The recent ruling by the United States Supreme Court that defendant had been subjected impermissibly to double jeopardy in the case of Breed v. Jones, U.S. 95 S.Ct. 1779, 44 L.Ed.2d 346 (1975), wherein a juvenile was first subjected to juvenile court adjudicatory proceedings resulting in a finding that the juvenile had violated a criminal statute and a subsequent finding that defendant was unfit for treatment as a juvenile and was then tried as an adult in the regular court, does not apply here and is readily distinguishable from the instant case. We have no difficulty, particularly in view of the earlier case of In re Gault, 387 U.S. 1, 87 S.Ct. 1428, 18 L.Ed.2d 527 (1967), that a proceeding under the juvenile system which has reached final disposition constitutes jeopardy and a subsequent adult trial of the same person on the same offense constitutes double jeopardy, which is not permissible. In the instant case, the first trial was far from complete.
The statement in Breed v. Jones, supra, that the defendant was subjected to the burden of two trials for the same offense and was twice put to the task of marshaling resources against those of the State, and twice subjected to the heavy personal strain, which such experience represents, has no application or validity to the instant case. In the instant case, the defendants, in reality, benefitted by having the first proceedings declared a mistrial, at which point the defendants had not placed any defense witnesses on the stand but had an opportunity to hear and cross-examine the witnesses of the State. The strain upon the defendants could not have been any more than the strain upon the victims who were required to testify twice, were subjected to cross-examination each time, and had to take off or surrender their own time for court appearances.
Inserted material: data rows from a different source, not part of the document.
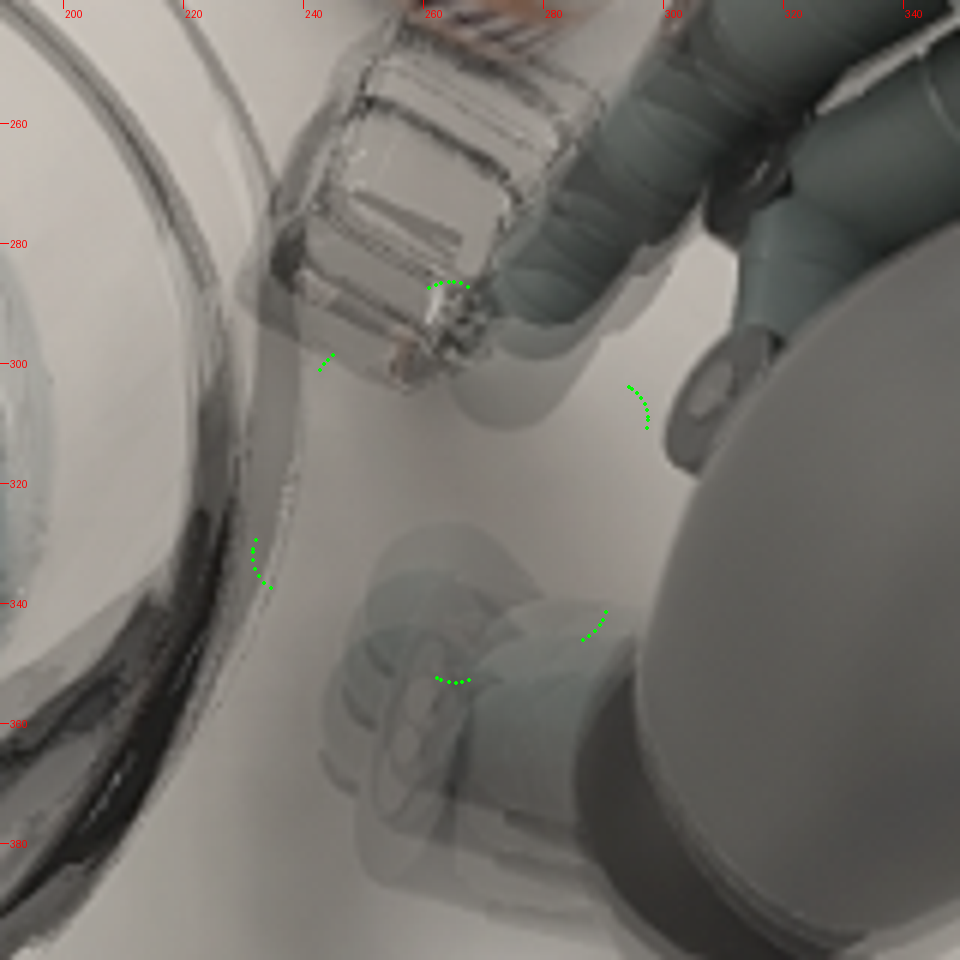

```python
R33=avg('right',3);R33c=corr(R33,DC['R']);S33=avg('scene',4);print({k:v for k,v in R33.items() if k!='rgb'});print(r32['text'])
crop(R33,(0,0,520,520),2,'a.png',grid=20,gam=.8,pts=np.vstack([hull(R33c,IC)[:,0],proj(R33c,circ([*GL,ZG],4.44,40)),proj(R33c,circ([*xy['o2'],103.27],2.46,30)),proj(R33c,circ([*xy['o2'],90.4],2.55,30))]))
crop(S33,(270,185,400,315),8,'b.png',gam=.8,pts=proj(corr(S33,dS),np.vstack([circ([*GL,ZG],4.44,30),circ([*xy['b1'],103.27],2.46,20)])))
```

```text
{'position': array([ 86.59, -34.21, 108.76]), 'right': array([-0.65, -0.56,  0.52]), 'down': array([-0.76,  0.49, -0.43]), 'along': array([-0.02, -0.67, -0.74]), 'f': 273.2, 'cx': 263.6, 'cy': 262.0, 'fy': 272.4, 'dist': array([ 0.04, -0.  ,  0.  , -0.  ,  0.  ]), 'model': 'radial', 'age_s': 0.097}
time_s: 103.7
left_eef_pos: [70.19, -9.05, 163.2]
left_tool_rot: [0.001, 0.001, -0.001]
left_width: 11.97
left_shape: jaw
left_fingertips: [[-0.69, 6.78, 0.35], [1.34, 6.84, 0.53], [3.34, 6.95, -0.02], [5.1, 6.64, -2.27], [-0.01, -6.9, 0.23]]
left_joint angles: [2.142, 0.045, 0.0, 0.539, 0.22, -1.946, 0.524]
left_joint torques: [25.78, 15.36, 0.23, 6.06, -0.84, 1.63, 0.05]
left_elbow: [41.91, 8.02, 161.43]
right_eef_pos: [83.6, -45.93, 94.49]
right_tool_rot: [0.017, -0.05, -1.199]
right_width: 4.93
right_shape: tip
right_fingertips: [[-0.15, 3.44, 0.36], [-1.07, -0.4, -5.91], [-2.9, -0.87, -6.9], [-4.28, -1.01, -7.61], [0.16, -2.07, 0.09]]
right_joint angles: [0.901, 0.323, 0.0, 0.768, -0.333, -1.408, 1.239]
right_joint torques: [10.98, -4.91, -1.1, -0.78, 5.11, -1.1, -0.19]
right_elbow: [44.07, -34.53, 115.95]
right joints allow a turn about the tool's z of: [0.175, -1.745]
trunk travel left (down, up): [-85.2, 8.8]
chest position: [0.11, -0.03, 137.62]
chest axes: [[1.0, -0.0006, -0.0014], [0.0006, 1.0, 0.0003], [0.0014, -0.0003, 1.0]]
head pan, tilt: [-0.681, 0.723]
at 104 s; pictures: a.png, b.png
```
We, therefore, conclude that the trial judge exercised sound discretion in declaring a mistrial and providing for a retrial of the defendants on the charge. Under these circumstances, this procedure did not constitute double jeopardy as prohibited by the Fifth Amendment of the United States Constitution and Section 13 of the North Dakota Constitution.
Defendants also claim that the evidence presented at trial was not sufficient to establish a prima facie case of assault and battery against them or to support a verdict of guilty.
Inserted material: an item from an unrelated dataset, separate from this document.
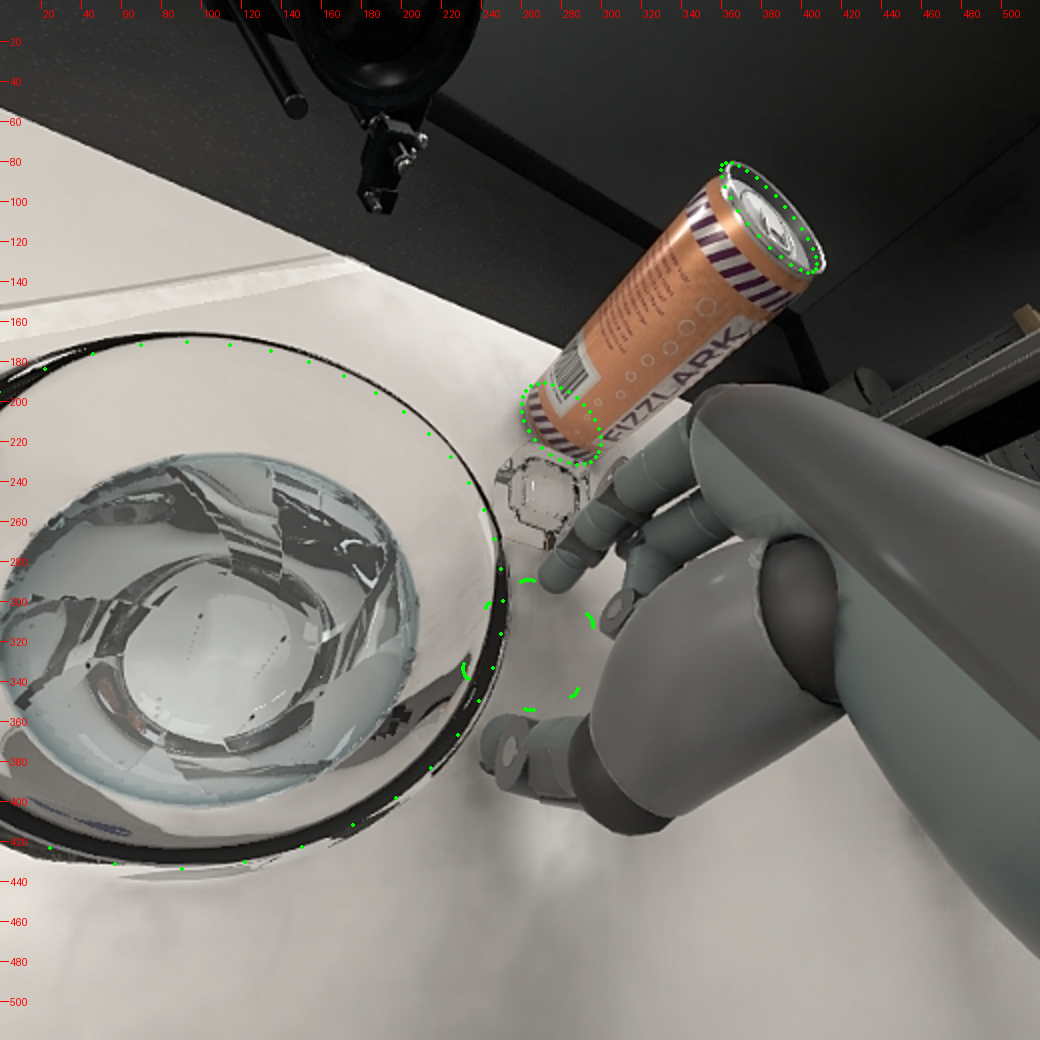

The defendants were charged under Section 12-26-02, N.D.C.C., with assault and battery. The statute reads: "A battery is any willful and unlawful use of force or violence upon the person of another."[235 N.W.2d 263]
To constitute a battery there must be an actual touching, however slight, of the person assaulted. State v. Cruikshank, 13 N.D. 337, 100 N.W. 697 (1904).
6A C.J.S., Assault & Battery, § 70, page 440, states:
"This touching, need not be in the form of a blow but may consist of any sort of contact; it may include every touching or laying hold, however slight, of another or his clothes in an angry, revengeful, rude, insolent, or hostile manner; or the direct or indirect application of force either by the aggressor himself, or by some substance or agency placed in motion by him.
". . . It may also take the form of merely pushing or shoving him, or detaining him, or snatching or wresting something from his possession."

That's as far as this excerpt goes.